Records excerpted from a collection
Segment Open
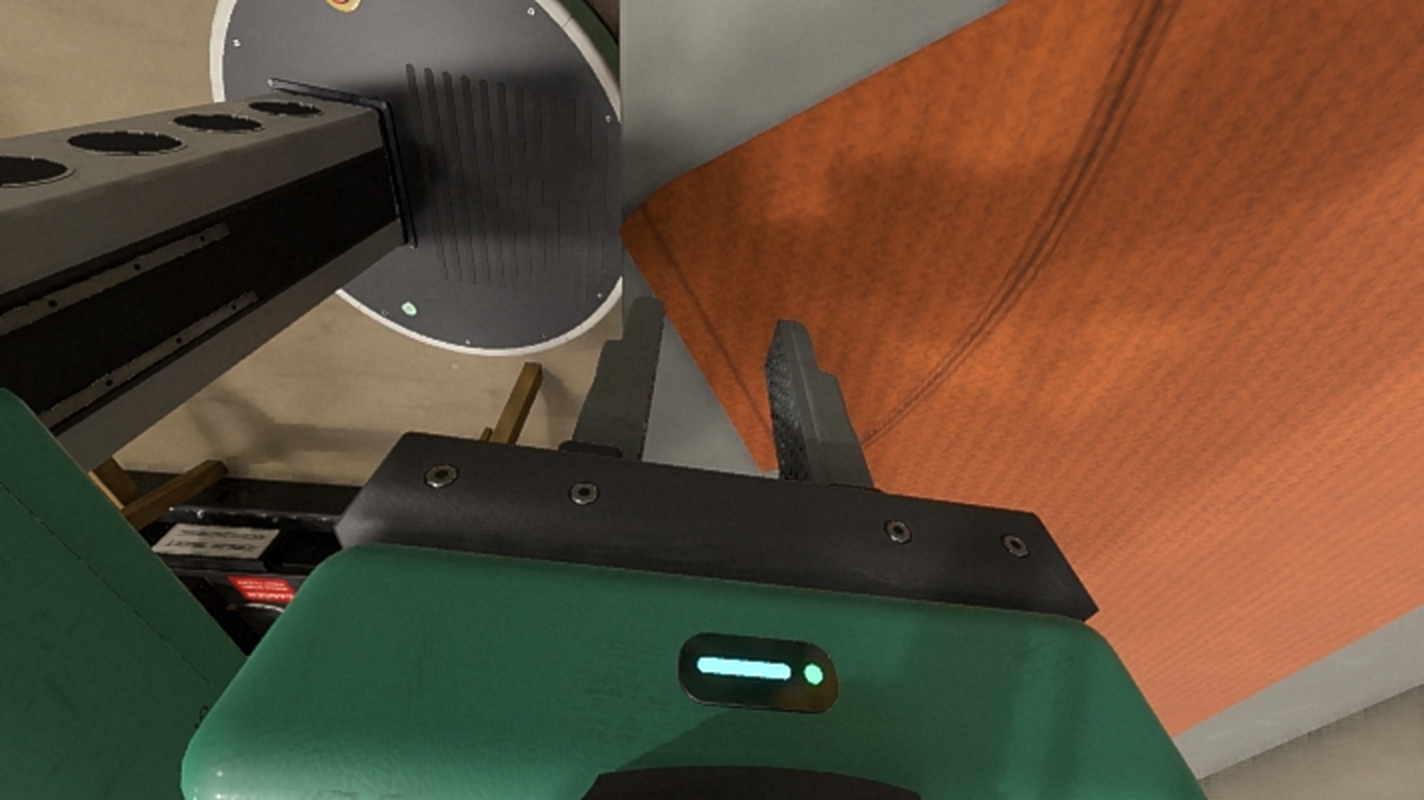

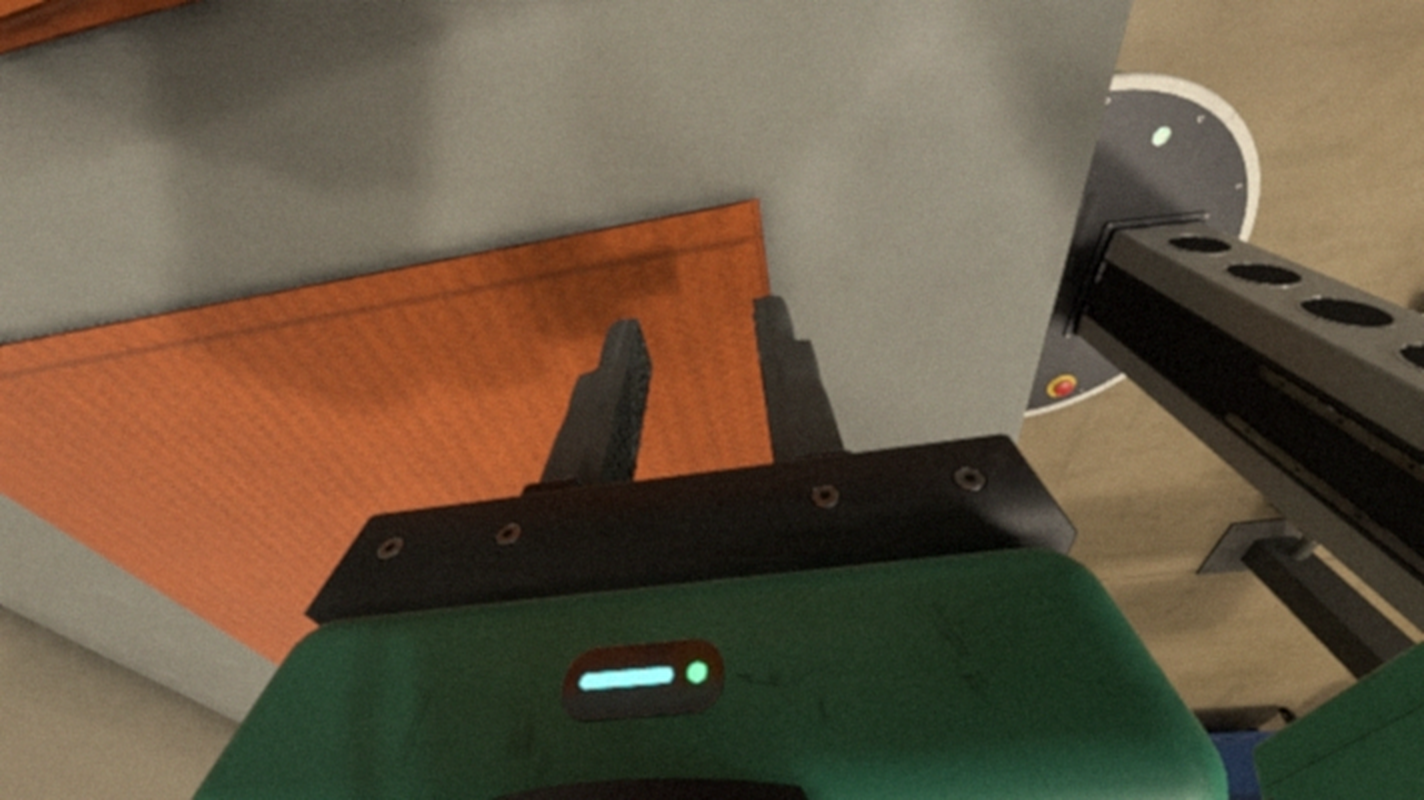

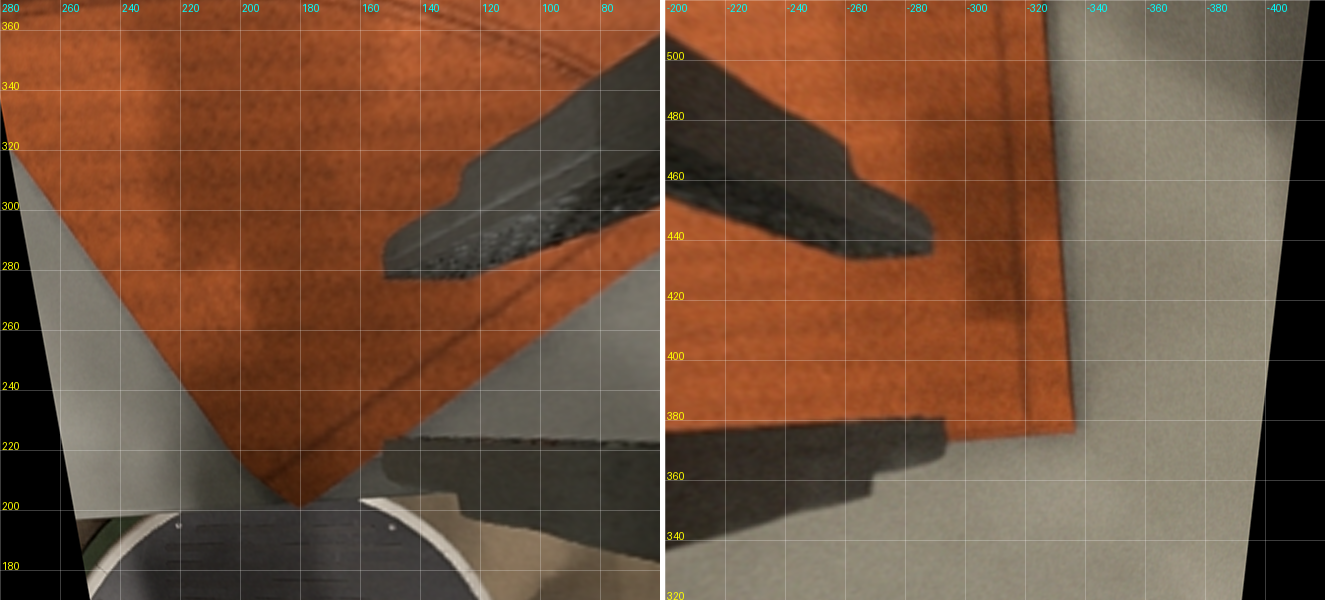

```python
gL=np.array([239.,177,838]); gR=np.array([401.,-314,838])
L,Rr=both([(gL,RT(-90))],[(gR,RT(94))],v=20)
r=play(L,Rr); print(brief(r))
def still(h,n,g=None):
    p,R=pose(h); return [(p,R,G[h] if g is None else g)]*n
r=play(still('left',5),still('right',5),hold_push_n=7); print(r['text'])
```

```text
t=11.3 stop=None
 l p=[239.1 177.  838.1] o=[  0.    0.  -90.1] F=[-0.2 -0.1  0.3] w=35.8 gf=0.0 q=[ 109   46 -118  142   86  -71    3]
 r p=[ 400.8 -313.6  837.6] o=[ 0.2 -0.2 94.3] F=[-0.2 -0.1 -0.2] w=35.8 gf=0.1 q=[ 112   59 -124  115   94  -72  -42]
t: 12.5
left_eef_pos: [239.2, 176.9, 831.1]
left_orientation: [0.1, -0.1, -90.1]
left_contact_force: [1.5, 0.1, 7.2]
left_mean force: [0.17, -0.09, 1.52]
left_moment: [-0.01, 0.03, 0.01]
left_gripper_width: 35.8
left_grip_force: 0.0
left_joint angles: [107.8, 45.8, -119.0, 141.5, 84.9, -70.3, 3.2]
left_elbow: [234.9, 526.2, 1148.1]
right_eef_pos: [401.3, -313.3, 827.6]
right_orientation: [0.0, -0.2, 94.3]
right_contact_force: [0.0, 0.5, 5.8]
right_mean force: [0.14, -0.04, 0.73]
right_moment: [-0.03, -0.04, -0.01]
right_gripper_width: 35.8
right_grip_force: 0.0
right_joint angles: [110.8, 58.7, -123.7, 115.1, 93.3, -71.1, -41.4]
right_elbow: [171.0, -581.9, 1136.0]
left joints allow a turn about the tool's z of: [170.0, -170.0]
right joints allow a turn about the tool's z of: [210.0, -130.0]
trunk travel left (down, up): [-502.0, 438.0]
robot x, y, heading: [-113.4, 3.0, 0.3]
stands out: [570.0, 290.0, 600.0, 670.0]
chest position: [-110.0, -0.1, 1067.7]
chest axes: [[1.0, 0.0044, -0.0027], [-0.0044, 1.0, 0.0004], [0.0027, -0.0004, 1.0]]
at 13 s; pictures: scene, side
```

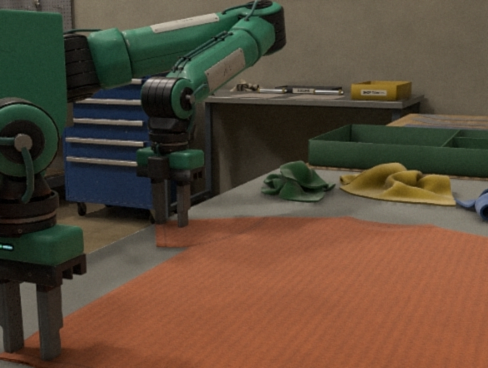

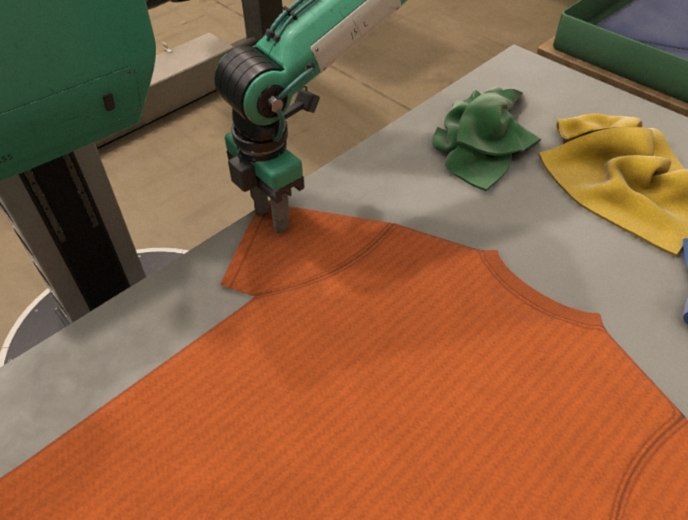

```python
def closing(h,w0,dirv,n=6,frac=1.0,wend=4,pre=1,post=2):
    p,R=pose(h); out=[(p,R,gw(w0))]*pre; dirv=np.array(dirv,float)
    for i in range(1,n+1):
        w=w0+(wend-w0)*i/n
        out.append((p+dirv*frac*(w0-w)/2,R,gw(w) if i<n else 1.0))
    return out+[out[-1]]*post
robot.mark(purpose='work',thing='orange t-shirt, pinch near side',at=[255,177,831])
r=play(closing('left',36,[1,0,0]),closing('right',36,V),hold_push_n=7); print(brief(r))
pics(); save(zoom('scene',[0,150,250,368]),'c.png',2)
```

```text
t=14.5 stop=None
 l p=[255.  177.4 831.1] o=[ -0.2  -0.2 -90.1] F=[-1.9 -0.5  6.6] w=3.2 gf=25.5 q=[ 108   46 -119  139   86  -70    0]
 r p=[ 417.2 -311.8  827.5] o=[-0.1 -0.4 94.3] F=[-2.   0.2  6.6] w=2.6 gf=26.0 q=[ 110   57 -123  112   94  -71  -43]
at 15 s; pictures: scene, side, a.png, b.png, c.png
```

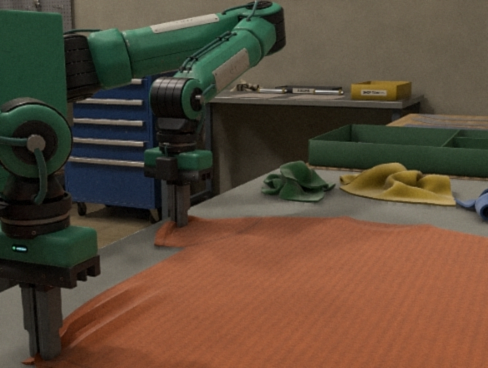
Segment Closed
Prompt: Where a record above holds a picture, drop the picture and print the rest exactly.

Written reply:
```python
gL=np.array([239.,177,838]); gR=np.array([401.,-314,838])
L,Rr=both([(gL,RT(-90))],[(gR,RT(94))],v=20)
r=play(L,Rr); print(brief(r))
def still(h,n,g=None):
    p,R=pose(h); return [(p,R,G[h] if g is None else g)]*n
r=play(still('left',5),still('right',5),hold_push_n=7); print(r['text'])
```

```text
t=11.3 stop=None
 l p=[239.1 177.  838.1] o=[  0.    0.  -90.1] F=[-0.2 -0.1  0.3] w=35.8 gf=0.0 q=[ 109   46 -118  142   86  -71    3]
 r p=[ 400.8 -313.6  837.6] o=[ 0.2 -0.2 94.3] F=[-0.2 -0.1 -0.2] w=35.8 gf=0.1 q=[ 112   59 -124  115   94  -72  -42]
t: 12.5
left_eef_pos: [239.2, 176.9, 831.1]
left_orientation: [0.1, -0.1, -90.1]
left_contact_force: [1.5, 0.1, 7.2]
left_mean force: [0.17, -0.09, 1.52]
left_moment: [-0.01, 0.03, 0.01]
left_gripper_width: 35.8
left_grip_force: 0.0
left_joint angles: [107.8, 45.8, -119.0, 141.5, 84.9, -70.3, 3.2]
left_elbow: [234.9, 526.2, 1148.1]
right_eef_pos: [401.3, -313.3, 827.6]
right_orientation: [0.0, -0.2, 94.3]
right_contact_force: [0.0, 0.5, 5.8]
right_mean force: [0.14, -0.04, 0.73]
right_moment: [-0.03, -0.04, -0.01]
right_gripper_width: 35.8
right_grip_force: 0.0
right_joint angles: [110.8, 58.7, -123.7, 115.1, 93.3, -71.1, -41.4]
right_elbow: [171.0, -581.9, 1136.0]
left joints allow a turn about the tool's z of: [170.0, -170.0]
right joints allow a turn about the tool's z of: [210.0, -130.0]
trunk travel left (down, up): [-502.0, 438.0]
robot x, y, heading: [-113.4, 3.0, 0.3]
stands out: [570.0, 290.0, 600.0, 670.0]
chest position: [-110.0, -0.1, 1067.7]
chest axes: [[1.0, 0.0044, -0.0027], [-0.0044, 1.0, 0.0004], [0.0027, -0.0004, 1.0]]
at 13 s; pictures: scene, side
```



```python
def closing(h,w0,dirv,n=6,frac=1.0,wend=4,pre=1,post=2):
    p,R=pose(h); out=[(p,R,gw(w0))]*pre; dirv=np.array(dirv,float)
    for i in range(1,n+1):
        w=w0+(wend-w0)*i/n
        out.append((p+dirv*frac*(w0-w)/2,R,gw(w) if i<n else 1.0))
    return out+[out[-1]]*post
robot.mark(purpose='work',thing='orange t-shirt, pinch near side',at=[255,177,831])
r=play(closing('left',36,[1,0,0]),closing('right',36,V),hold_push_n=7); print(brief(r))
pics(); save(zoom('scene',[0,150,250,368]),'c.png',2)
```

```text
t=14.5 stop=None
 l p=[255.  177.4 831.1] o=[ -0.2  -0.2 -90.1] F=[-1.9 -0.5  6.6] w=3.2 gf=25.5 q=[ 108   46 -119  139   86  -70    0]
 r p=[ 417.2 -311.8  827.5] o=[-0.1 -0.4 94.3] F=[-2.   0.2  6.6] w=2.6 gf=26.0 q=[ 110   57 -123  112   94  -71  -43]
at 15 s; pictures: scene, side, a.png, b.png, c.png
```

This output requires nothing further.